De voorzieningenrechter hecht grote waarde aan deze verklaring. [H] was de afgelopen zes jaar de persoonlijk begeleider van [J] en had in die periode zo goed als dagelijks contact met hem. Dat zij zichzelf persoonlijk begeleider noemt en haar e-mailberichten ondertekent met begeleider C doet daar naar het oordeel van de voorzieningenrechter niets aan af.
Zij heeft de wensenlijst niet volledig kunnen invullen, omdat het niet mogelijk was om lange gesprekken met [J] te voeren. Door bij herhaling in gesprek te gaan, kon alsnog de benodigde informatie worden verkregen.

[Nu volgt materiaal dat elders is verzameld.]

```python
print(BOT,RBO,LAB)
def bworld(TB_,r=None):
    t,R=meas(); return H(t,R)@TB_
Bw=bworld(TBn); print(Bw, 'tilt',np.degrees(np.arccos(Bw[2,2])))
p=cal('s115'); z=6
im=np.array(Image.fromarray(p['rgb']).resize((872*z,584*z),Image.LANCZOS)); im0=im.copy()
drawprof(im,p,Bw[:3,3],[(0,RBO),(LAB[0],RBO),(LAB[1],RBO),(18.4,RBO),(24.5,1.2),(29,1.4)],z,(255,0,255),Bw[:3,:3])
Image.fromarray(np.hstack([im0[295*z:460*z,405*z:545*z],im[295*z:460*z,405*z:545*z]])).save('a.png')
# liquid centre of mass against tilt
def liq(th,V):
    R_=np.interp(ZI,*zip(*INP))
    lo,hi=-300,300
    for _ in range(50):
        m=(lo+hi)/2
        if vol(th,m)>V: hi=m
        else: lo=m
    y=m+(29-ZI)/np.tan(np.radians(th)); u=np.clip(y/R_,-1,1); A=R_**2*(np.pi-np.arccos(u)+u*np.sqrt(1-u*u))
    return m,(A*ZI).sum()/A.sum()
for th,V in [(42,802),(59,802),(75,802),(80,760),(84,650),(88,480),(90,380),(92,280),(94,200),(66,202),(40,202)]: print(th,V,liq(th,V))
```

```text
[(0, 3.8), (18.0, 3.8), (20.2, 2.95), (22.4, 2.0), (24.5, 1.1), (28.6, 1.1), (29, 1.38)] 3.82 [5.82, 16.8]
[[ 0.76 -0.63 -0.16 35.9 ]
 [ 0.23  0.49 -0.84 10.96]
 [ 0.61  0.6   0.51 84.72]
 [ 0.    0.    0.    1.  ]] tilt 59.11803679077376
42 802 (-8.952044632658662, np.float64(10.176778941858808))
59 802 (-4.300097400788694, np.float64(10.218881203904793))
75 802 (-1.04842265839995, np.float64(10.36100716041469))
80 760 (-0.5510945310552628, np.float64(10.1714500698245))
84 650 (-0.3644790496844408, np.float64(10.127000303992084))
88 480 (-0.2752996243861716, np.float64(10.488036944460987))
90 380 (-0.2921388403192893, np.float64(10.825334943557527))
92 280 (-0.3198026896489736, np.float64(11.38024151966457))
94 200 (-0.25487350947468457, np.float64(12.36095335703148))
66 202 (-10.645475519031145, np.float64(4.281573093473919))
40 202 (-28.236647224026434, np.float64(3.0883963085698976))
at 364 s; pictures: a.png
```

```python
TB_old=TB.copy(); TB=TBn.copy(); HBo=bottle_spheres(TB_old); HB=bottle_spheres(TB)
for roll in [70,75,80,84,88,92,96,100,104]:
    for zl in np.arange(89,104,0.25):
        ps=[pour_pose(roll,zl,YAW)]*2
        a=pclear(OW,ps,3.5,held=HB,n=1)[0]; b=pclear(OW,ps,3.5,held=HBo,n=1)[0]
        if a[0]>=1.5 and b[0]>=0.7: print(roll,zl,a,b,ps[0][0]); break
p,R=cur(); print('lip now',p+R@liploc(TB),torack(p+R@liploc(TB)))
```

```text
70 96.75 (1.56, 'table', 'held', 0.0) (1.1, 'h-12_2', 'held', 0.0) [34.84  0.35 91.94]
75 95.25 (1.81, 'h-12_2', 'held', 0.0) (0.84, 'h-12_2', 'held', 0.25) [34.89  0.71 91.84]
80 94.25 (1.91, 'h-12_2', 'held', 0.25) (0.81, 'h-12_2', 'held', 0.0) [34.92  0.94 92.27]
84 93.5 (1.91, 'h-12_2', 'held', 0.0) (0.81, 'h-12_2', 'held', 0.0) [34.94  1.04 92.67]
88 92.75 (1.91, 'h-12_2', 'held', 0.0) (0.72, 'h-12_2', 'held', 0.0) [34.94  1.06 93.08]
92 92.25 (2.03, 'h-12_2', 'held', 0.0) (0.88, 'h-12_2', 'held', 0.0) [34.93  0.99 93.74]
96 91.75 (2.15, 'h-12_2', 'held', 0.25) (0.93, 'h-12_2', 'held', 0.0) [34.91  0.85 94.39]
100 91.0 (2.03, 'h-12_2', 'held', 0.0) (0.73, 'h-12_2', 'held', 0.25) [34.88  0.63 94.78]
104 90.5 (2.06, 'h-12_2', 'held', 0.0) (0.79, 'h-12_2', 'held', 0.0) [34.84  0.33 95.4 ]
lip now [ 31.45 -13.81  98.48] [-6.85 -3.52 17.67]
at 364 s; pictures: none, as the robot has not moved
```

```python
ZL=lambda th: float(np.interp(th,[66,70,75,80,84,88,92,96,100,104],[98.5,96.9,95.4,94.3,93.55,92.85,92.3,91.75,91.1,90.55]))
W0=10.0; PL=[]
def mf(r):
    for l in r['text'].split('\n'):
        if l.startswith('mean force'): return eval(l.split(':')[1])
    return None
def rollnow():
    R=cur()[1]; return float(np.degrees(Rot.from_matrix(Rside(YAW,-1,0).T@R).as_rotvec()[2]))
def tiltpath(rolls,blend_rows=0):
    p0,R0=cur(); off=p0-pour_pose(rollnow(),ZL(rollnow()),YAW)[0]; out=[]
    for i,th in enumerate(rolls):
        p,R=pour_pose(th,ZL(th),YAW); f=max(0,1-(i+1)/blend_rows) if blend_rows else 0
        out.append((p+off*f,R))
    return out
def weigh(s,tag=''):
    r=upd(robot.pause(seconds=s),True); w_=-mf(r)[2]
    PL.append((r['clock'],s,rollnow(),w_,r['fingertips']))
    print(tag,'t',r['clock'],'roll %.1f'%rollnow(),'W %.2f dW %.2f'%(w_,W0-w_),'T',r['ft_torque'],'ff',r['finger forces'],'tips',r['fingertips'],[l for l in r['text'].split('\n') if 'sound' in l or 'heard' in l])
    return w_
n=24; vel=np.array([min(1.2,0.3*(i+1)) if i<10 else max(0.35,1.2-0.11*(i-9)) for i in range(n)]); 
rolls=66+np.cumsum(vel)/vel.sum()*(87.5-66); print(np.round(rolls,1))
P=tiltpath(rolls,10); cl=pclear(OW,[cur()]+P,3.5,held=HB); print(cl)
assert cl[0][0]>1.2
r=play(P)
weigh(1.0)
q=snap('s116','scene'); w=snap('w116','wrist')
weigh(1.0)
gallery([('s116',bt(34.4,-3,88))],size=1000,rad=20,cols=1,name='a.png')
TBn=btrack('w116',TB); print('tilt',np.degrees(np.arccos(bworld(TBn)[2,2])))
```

[H] verklaarde dat de antwoorden van [J] voor het invullen van de wensenlijst door hem zijn gegeven toen hij helder was en daarover ook kon worden bevraagd. Er zijn geen redenen om de verklaring van [H] op dit punt in twijfel te trekken.
In de wensenlijst staat naast de keuze voor de begraafplaats ook “begraven” (en niet cremeren) en een expliciete door [J] gemaakte muziekkeuze vermeld.
3.5.
De voorzieningenrechter gaat er daarom van uit dat de schriftelijke laatste wensenlijst ook werkelijk de wens van [J] weergeeft en dat hij begraven wenste te worden op de begraafplaats [W] in [plaats] . Dit leidt ertoe dat de vordering van de broer in conventie moet worden afgewezen en de vordering van de zus in reconventie zal worden toegewezen.
3.6.
De proceskosten zullen worden gecompenseerd, zoals te doen gebruikelijk in zaken waarin de familierechtelijke relatie tussen partijen bepalend is voor het geschil.

4.De beslissing

De voorzieningenrechter:
in conventie
4.1.
wijst het gevorderde af,
in reconventie
4.2.
veroordeelt de broer tot medewerking aan de laatste wens van [J] om begraven te worden op begraafplaats [W] te [plaats] ,
in conventie en in reconventie
4.3.
compenseert de kosten van dit geding, in die zin dat iedere partij de eigen kosten draagt.
Dit mondeling vonnis is gewezen door mr. L.J. Saarloos, en op 20 september 2023 in het openbaar uitgesproken in aanwezigheid van de griffier.